Ich hatte auch einmal eines mit ihr geführt. Schon länger her. Damals war sie noch Assistentin von Daniel Barenboim an der Berliner Lindenoper, gastierte aber auch schon an der Wiener Staatsoper, wo sie, weil die Wiener Philharmoniker das allerkonservativste Orchester der Welt sind, ausschließlich Männer dirigierte, nicht einmal die Harfe durfte damals bei den Wienern von einer Frau gespielt werden. Nie werde ich die milde Indolenz vergessen, mit der mich Young ansah, als ich nach der Frauenquote in männerdominierten Musikerberufen fragte. Nein, sagte sie, Frau oder Mann, das sei ihr »völlig egal«. Das sagten übrigens fast alle Dirigentinnen. Einige sagen es heute noch. Sagen es und verkleiden sich als Neutrum in Ausübung ihres Berufs. Steigen in Anzüge oder in kartoffelsackartige Hängerchen, um sich und ihre Musik zu schützen vor dämlichen Nachreden. Schön ist das nicht, wahr ist daran natürlich auch nichts. Der Mythos vom Maestro hat sich lange gehalten, er wird zäh verteidigt, jede Frau, die aufs Pult steigt und Musik machen will, kriegt das zu spüren. Bloß im Vatikan, spottete damals, als Merkel in Berlin Kanzlerin wurde, ein Kritikerkollege, seien Frauen noch unerwünschter als unter Komponisten und Dirigenten. Oder eventuell noch beim Formel-1-Rennen.

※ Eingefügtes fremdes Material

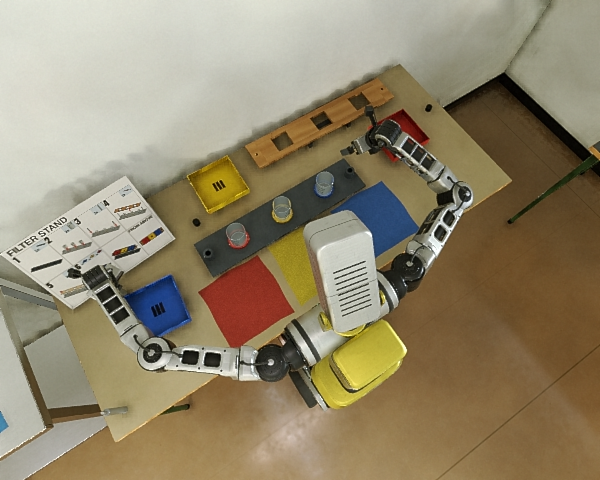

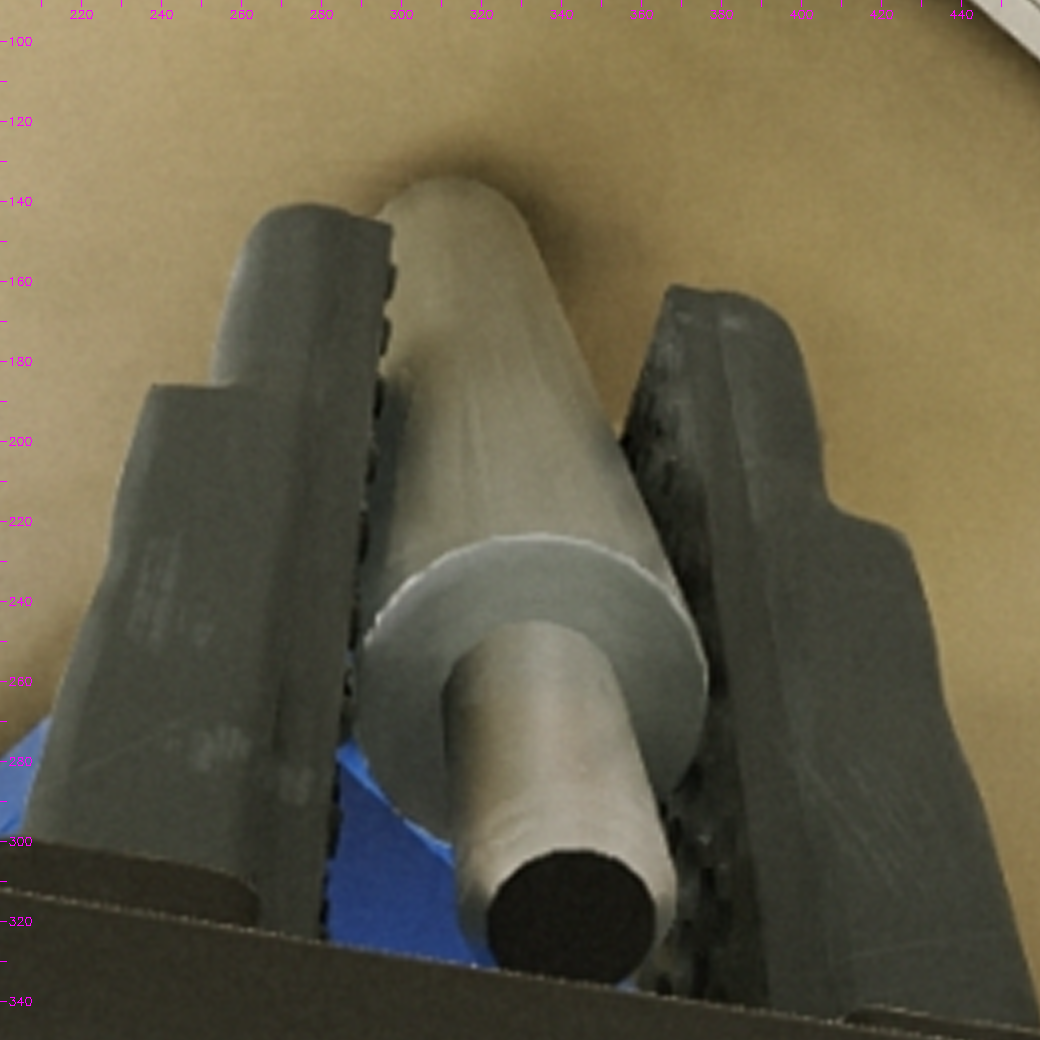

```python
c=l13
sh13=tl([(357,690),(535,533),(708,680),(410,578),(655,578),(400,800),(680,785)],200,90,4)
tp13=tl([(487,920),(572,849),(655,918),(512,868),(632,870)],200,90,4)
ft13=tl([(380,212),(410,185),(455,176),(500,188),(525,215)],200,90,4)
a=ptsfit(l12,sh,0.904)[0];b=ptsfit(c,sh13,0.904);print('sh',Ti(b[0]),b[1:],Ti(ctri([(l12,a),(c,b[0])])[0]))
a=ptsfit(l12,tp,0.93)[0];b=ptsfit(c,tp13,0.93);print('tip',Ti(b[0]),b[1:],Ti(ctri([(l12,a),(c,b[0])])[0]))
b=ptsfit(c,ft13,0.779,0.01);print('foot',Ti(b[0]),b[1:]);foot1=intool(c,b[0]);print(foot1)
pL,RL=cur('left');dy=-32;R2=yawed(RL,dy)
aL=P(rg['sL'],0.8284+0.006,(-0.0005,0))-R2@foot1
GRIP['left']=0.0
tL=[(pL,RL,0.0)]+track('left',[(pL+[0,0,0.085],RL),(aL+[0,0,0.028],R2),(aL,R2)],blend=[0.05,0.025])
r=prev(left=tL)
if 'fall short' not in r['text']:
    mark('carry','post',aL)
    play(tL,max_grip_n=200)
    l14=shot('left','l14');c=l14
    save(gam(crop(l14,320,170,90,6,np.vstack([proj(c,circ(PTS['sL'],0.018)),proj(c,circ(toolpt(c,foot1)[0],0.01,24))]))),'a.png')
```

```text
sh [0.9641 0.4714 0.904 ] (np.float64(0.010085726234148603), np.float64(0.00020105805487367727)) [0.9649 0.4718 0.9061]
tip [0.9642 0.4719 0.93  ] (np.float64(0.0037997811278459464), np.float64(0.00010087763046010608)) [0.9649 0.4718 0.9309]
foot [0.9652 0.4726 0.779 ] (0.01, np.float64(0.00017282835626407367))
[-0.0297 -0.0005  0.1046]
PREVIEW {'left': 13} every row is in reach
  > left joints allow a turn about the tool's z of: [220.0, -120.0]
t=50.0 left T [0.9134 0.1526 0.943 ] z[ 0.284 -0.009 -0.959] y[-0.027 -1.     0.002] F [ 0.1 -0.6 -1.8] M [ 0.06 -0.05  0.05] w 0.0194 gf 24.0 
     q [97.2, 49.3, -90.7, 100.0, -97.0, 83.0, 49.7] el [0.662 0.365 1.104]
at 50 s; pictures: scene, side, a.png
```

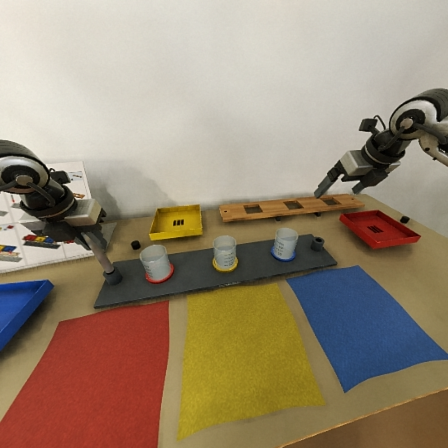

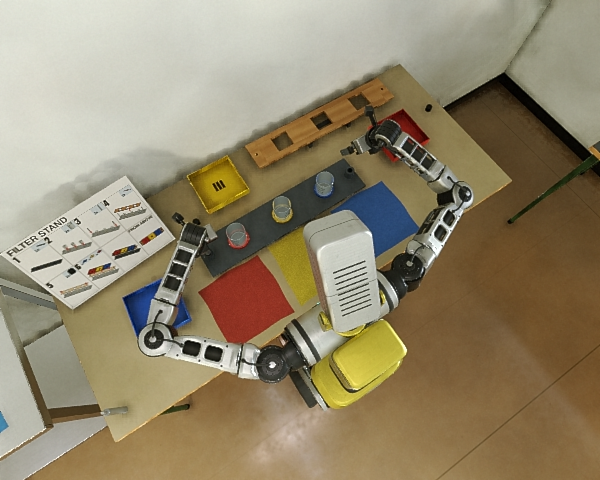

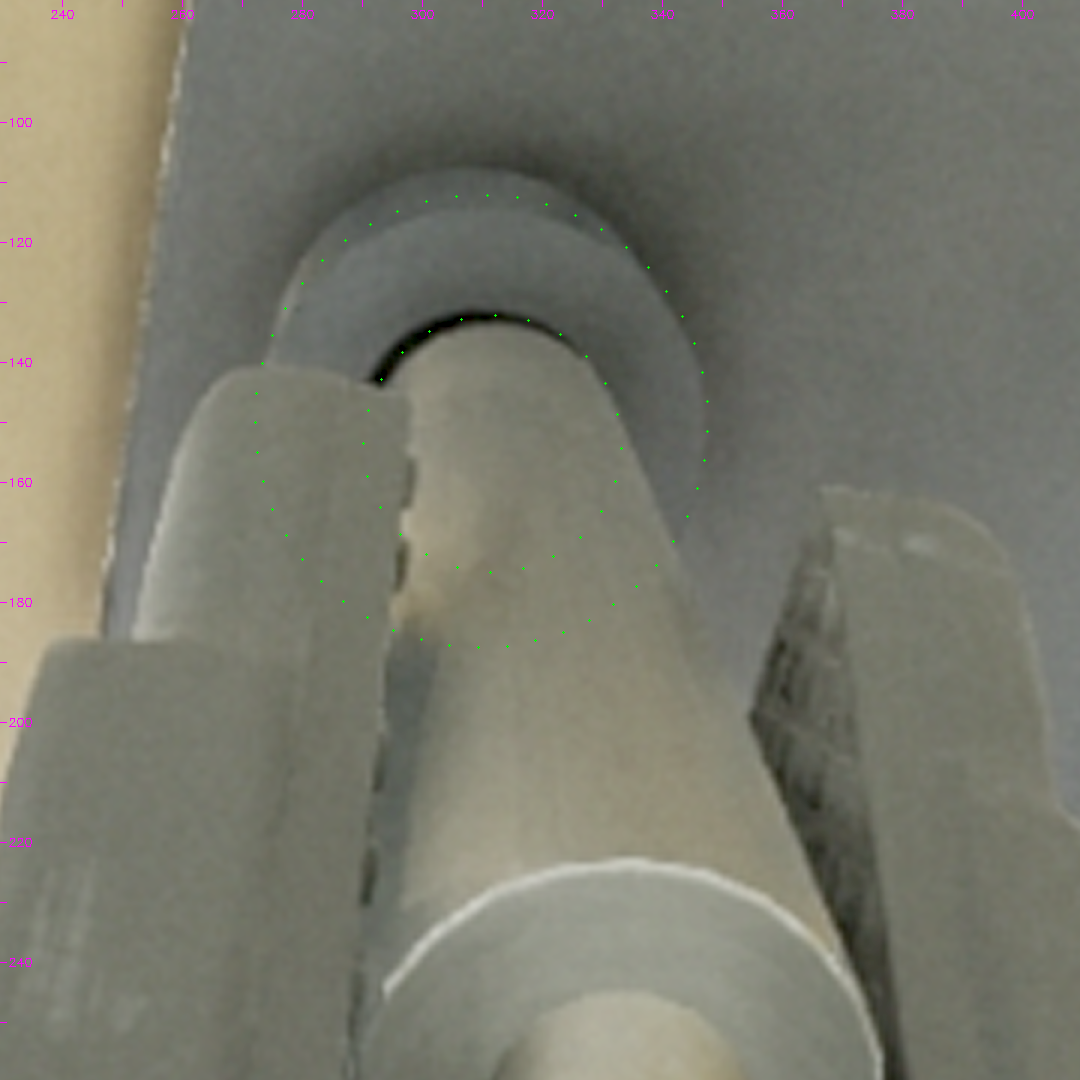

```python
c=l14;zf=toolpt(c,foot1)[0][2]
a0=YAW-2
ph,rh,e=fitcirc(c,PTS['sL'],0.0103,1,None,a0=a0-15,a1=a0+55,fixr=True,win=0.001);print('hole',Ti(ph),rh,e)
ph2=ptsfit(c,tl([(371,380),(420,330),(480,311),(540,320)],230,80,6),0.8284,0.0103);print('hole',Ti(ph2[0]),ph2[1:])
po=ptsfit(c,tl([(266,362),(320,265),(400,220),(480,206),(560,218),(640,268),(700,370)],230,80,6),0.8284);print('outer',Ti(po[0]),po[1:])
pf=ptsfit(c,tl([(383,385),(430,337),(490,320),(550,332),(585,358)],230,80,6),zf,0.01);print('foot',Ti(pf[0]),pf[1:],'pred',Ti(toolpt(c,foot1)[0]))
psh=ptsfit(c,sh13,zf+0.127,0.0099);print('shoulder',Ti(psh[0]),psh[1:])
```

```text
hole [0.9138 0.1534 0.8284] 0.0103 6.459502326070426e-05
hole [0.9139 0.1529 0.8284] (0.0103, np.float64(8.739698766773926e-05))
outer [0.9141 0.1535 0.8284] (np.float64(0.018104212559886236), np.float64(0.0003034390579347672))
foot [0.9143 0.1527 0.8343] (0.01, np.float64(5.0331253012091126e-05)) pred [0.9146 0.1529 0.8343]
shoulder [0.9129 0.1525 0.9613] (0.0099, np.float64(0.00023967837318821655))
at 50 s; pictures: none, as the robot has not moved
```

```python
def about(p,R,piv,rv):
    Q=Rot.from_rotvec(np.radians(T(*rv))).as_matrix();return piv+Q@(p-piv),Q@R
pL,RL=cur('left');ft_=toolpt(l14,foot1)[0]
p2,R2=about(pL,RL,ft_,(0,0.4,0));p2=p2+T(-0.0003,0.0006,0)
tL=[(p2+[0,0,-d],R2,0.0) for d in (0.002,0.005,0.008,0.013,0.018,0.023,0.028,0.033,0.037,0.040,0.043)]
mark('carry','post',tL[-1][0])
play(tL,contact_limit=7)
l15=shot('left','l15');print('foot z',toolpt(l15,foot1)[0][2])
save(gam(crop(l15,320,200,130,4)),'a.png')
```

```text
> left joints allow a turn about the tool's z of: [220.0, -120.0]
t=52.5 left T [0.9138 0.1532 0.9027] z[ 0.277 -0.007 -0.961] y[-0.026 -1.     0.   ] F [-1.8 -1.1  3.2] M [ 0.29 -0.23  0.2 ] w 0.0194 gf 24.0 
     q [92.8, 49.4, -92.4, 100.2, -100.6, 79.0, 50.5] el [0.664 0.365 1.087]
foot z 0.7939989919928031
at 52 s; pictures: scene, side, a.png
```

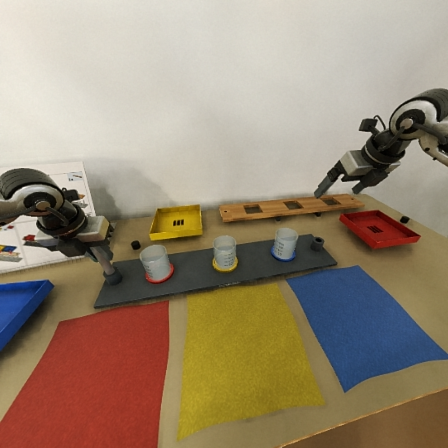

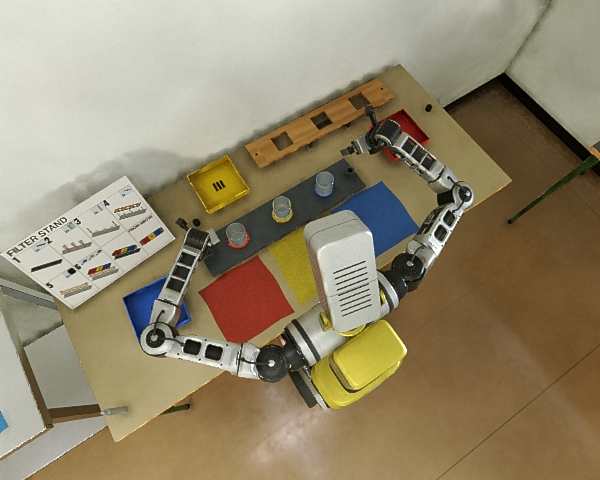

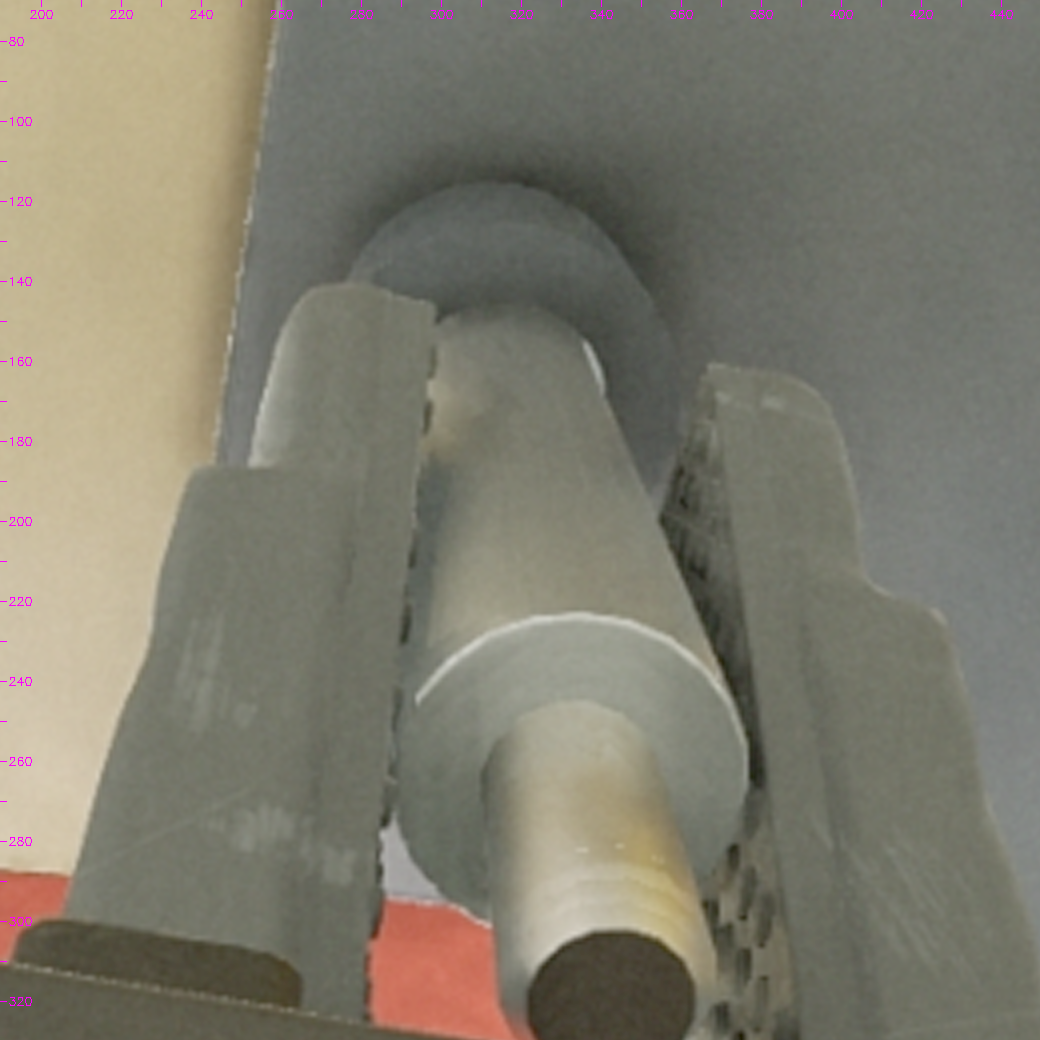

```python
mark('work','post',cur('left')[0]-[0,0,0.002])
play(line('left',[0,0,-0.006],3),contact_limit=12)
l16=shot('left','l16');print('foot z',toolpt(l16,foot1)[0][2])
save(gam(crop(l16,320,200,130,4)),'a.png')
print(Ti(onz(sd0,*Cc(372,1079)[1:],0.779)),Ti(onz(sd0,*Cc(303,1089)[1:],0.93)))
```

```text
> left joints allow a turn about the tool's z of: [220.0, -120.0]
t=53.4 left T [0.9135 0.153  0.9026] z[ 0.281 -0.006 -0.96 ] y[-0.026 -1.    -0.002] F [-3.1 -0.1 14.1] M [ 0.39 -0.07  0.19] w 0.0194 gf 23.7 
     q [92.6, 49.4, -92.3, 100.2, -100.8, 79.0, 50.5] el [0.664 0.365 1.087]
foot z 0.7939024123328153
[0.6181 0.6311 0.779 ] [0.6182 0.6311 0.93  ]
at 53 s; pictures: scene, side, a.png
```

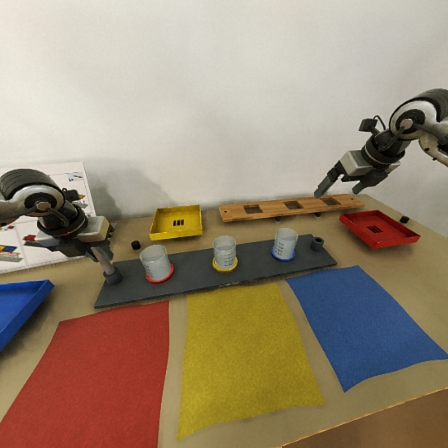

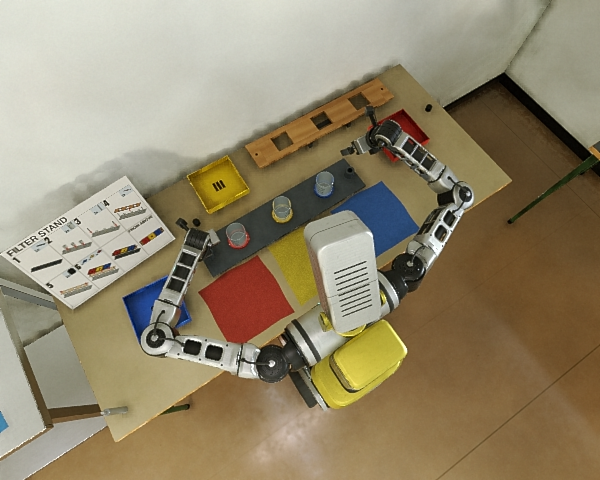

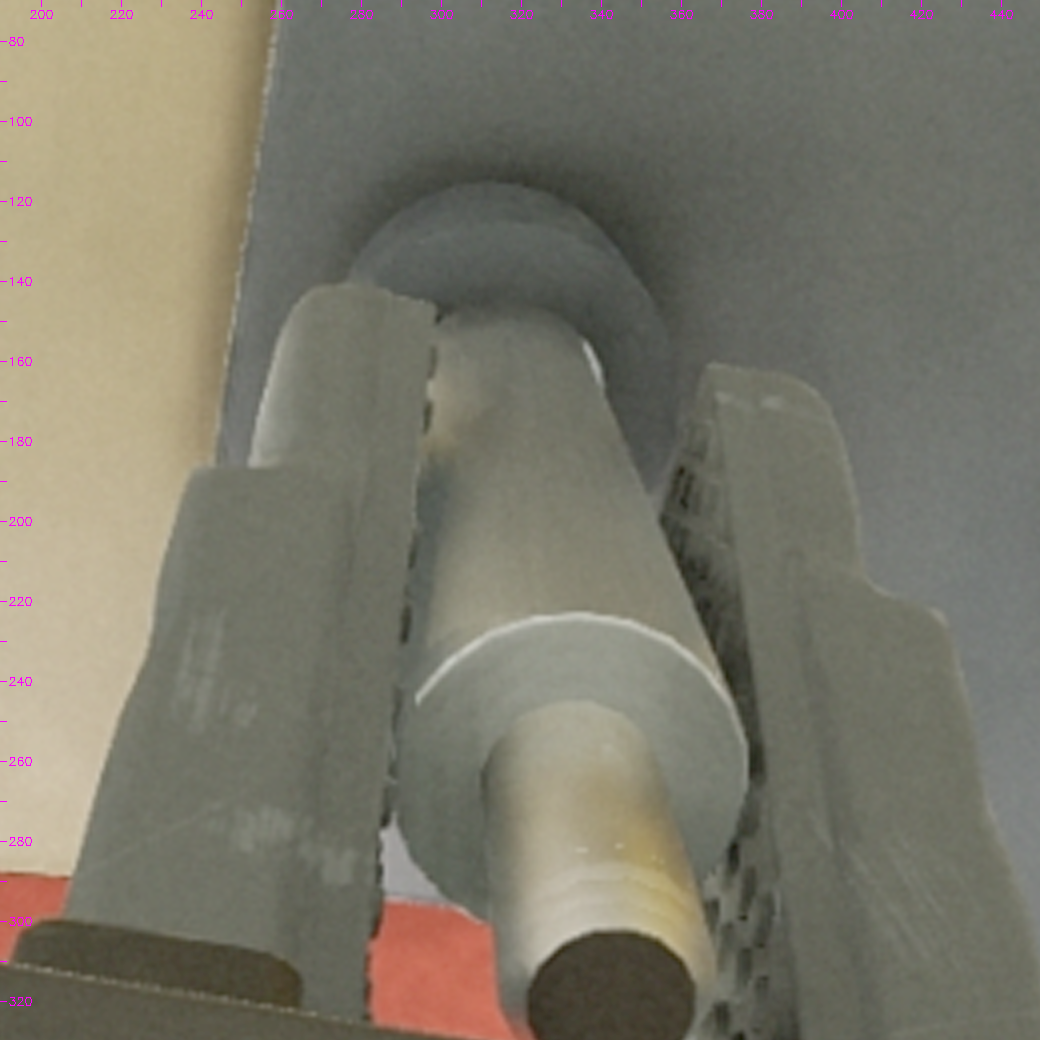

Dasselbe in Zahlen: 2005 gab es in Deutschland insgesamt neunundsiebzig Generalmusikdirektoren, davon drei weiblichen Geschlechts, nämlich Young, Kamensek und Pfund, Letztere beide an kleineren Häusern. Weltweit zählte man damals knapp sechshundert Dirigenten, darunter zwölf Frauen. Aber dann ging es los! 2011 sind es schon mehr als hundert. Diese Quote steigt seither täglich weiter, es ist eine Freude, ihr beim Wachsen zuzugucken.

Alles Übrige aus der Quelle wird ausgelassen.